7:43am 5th March 2014

A major exhibition exploring the world of Vikings at the British Museum will feature some local relics.

Skeletons of Vikings found in a mass grave during the excavation of Weymouth Relief Road in 2009 will feature in the display.

Visitors will be able to walk around a specially reconstructed pit to see the decapitated bodies lying in their original positions.

After they were found the skeletons were carefully lifted and removed to the laboratory, experts undertook forensic studies of the bones and applied a raft of scientific techniques to gain as much information as possible about who the individuals were and what circumstances led to their dramatic and gruesome demise.
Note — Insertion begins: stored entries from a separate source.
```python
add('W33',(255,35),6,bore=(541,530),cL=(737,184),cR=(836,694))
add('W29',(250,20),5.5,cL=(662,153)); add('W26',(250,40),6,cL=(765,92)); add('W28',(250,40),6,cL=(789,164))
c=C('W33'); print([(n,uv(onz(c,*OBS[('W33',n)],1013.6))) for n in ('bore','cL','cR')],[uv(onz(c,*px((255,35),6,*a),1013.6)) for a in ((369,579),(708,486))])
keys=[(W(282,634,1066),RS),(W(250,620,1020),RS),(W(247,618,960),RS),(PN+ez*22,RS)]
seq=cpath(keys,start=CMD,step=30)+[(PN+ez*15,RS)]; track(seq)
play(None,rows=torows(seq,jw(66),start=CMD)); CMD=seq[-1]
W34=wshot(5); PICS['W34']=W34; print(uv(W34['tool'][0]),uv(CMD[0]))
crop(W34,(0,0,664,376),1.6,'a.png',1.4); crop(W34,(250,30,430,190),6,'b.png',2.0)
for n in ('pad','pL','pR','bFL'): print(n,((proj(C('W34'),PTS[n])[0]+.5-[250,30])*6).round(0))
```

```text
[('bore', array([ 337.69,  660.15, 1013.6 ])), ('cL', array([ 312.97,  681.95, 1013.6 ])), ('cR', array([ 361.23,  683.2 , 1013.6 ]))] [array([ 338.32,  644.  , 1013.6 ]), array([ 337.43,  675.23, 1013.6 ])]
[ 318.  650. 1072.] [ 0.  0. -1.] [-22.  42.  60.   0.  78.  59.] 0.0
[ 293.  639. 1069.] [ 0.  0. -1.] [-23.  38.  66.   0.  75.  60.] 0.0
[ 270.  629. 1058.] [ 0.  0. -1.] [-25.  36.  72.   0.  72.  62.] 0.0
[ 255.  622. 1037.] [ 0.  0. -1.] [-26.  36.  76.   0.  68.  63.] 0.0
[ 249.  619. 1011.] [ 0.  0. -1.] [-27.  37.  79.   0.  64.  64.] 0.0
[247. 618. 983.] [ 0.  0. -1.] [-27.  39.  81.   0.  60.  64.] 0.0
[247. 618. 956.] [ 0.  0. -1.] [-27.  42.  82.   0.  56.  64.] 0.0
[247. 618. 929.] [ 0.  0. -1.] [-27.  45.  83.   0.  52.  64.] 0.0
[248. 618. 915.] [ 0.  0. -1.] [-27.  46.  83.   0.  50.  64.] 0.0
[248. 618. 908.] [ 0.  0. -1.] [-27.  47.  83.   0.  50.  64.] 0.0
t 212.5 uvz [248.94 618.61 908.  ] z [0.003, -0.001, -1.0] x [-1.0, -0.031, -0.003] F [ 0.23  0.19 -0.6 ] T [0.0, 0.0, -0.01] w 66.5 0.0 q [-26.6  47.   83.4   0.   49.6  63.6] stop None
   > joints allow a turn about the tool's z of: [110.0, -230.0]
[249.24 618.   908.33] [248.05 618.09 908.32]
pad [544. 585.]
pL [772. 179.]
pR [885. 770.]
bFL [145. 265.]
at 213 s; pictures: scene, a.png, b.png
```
The results suggested that the burial took place at the time of, or shortly after, the men's execution which had probably been performed at the graveside. Using methods normally employed to investigate modern day mass graves, it was estimated that between 47 and 52 individuals were present. The individuals may have been stripped of their clothes prior to burial, but were unbound. Defence wounds on the hands, arms and skulls imply that not all men died without a struggle. Wounds to necks and shoulders indicate that the process of decapitation was no less chaotic, and in some cases several blows of the sword were required to remove the heads.

Chemical analysis of the teeth suggested that none of the men were from anywhere in Britain, but originated in the Arctic and sub-Arctic regions of Norway, Sweden, Iceland, the Baltic States, Belarus and Russia.

Dr Jane Evans of the British Geological Survey, who carried out the work on the teeth, said: "These results are fantastic. This is the best example we have ever seen of a group of individuals that clearly have their origins outside Britain."

Examination of the bones indicated that most of the men were 18-25 years old. The youngest was in his early or mid teens, while the oldest was over 50. One individual had deliberately-filed teeth, which may have been a symbol of status or occupation. The phenomenon has previously been recorded in Scandinavia, but until now was unknown in the UK.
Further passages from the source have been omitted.